I was thinking of creating a new issue to track the failure points of the GL backend and maybe putting in a message linking to that issue whenever the GL backend panics so that we could start collecting those issues.

This sounds like a good way to move forward: either with a meta-issue, or real smaller issues, it's all up to you.
The single-threaded restriction is deserving a seaprate issue, perhaps. I wonder if we can just have a mode, where we mutex lock every access to the device or a queue, so that it's Sync when seen from the outside.

I wonder if we can just have a mode, where we mutex lock every access to the device or a queue, so that it's Sync when seen from the outside.

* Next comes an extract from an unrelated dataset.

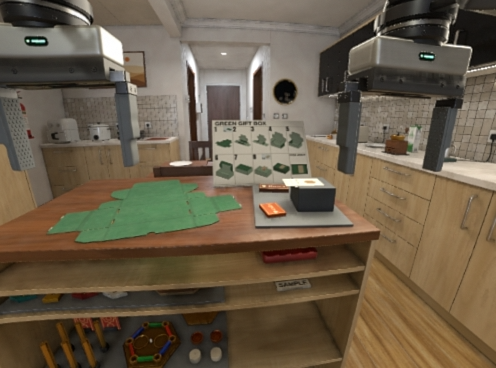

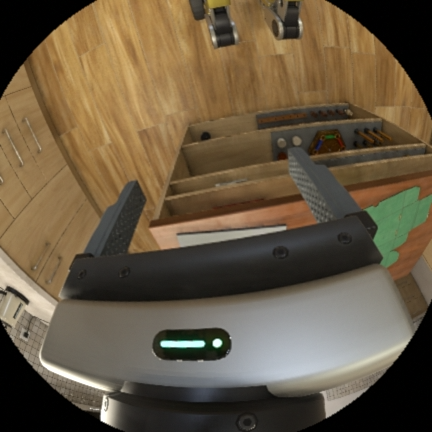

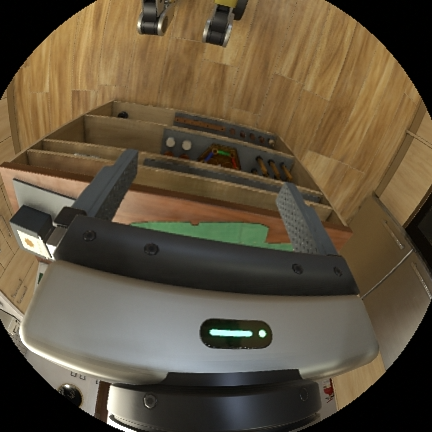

That might actually be somewhat similar to what It's already doing, it's just that there are Starc's all over the place because of the lack of Send ( is that right? ) implementations and I'm not sure that none of those will panic if actually used in a multi-threaded scenario. I tried to put RwLocks wherever I needed multi-threaded access to anything, but while it works in the examples, I don't actually have verification that it worked like I was thinking from a multi-threaded standpoint. I'd probably need to look at it again, but you're right that should be a separate issue.

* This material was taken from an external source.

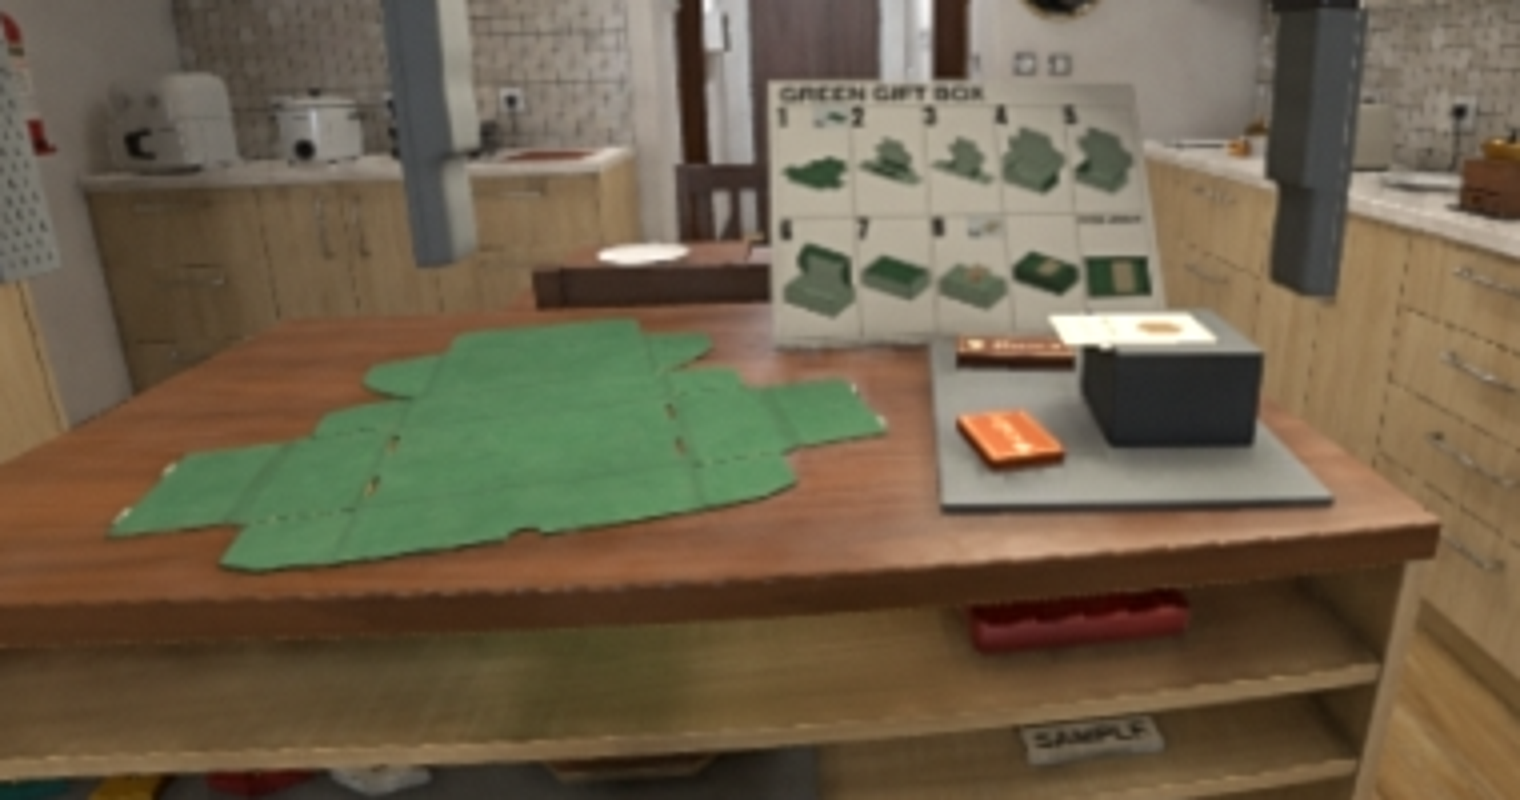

Nice! Is there an overview on how it works out so far on the different platforms?

Not yet. :)

So far the surfman backend is only meant for use on Android, Linux, and MacOS. I've only tested it on Linux with X11, though Wayland is also supported. @hecrj was unfortunately having some issues ( https://github.com/servo/surfman/issues/173 ) with surfman, but that appears to be a problem with surfman itself, and not the GL backend.

WGPU is going to be the best way to test the functionality of the GL backend and because there are already a collection of projects built on WGPU, it will give us a lot of opportunity to test it in different situations. Currently a good chunk of the wgpu examples are failing ( https://github.com/gfx-rs/wgpu/issues/450#issuecomment-612514358 ) with it, but the cube and triangle examples are working.

Also of note, on my machine, I did notice that when using surfman and running the gfx quad example, the screen would show black for just a second before appearing while the glutin version would be displaying the quad as soon as the window was on the screen. I'm not sure if that is a real concern or not, but I figured I'd mention it.

@zicklag now I don't understand how and why #3151 worked, given our recent discovery of the lack of sharing in https://github.com/pcwalton/surfman/issues/65 . Do you know?

I'm also no longer sure about the benefit surfman brings to the table, given the problems we encountered, and the fact it still requires a blit to the surface. We were doing the same thing with glutin, which were just missing the proper context sharing, which is already exposed there. So it would be much easier to get that going.

I suspect one difference is that Glutin is based on Winit, and that is precisely what we don't need in the backend. Is that it? (cc @msiglreith )

@zicklag now I don't understand how and why #3151 worked, given our recent discovery of the lack of sharing in pcwalton/surfman#65 . Do you know?

I'm not sure, but I suspect that the context that we crated for the surface that is bound to the window, ended up being the current context for the whole duration of the rendering pass ( if render pass is the right term ). So instead of rendering to a shared context, and doing a blit onto the window's context before presentation, we were just rendering directly to the window's context the whole time. Which would explain why it stopped working when we tried to make sure the context we wanted to be current was the current one on dereference.